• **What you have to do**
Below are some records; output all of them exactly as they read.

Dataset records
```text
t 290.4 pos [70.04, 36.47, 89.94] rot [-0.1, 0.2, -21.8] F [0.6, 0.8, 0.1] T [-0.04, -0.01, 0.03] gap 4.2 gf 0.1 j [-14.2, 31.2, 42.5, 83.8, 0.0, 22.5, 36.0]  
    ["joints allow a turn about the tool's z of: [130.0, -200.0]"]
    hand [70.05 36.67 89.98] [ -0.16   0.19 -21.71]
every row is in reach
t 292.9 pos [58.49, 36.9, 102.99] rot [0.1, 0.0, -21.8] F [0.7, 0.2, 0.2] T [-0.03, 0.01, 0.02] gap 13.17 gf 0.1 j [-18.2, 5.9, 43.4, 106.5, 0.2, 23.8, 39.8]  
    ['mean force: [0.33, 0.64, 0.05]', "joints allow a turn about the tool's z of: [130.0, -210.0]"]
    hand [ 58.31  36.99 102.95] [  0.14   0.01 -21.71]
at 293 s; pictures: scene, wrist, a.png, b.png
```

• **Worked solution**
```text
t 290.4 pos [70.04, 36.47, 89.94] rot [-0.1, 0.2, -21.8] F [0.6, 0.8, 0.1] T [-0.04, -0.01, 0.03] gap 4.2 gf 0.1 j [-14.2, 31.2, 42.5, 83.8, 0.0, 22.5, 36.0]  
    ["joints allow a turn about the tool's z of: [130.0, -200.0]"]
    hand [70.05 36.67 89.98] [ -0.16   0.19 -21.71]
every row is in reach
t 292.9 pos [58.49, 36.9, 102.99] rot [0.1, 0.0, -21.8] F [0.7, 0.2, 0.2] T [-0.03, 0.01, 0.02] gap 13.17 gf 0.1 j [-18.2, 5.9, 43.4, 106.5, 0.2, 23.8, 39.8]  
    ['mean force: [0.33, 0.64, 0.05]', "joints allow a turn about the tool's z of: [130.0, -210.0]"]
    hand [ 58.31  36.99 102.95] [  0.14   0.01 -21.71]
at 293 s; pictures: scene, wrist, a.png, b.png
```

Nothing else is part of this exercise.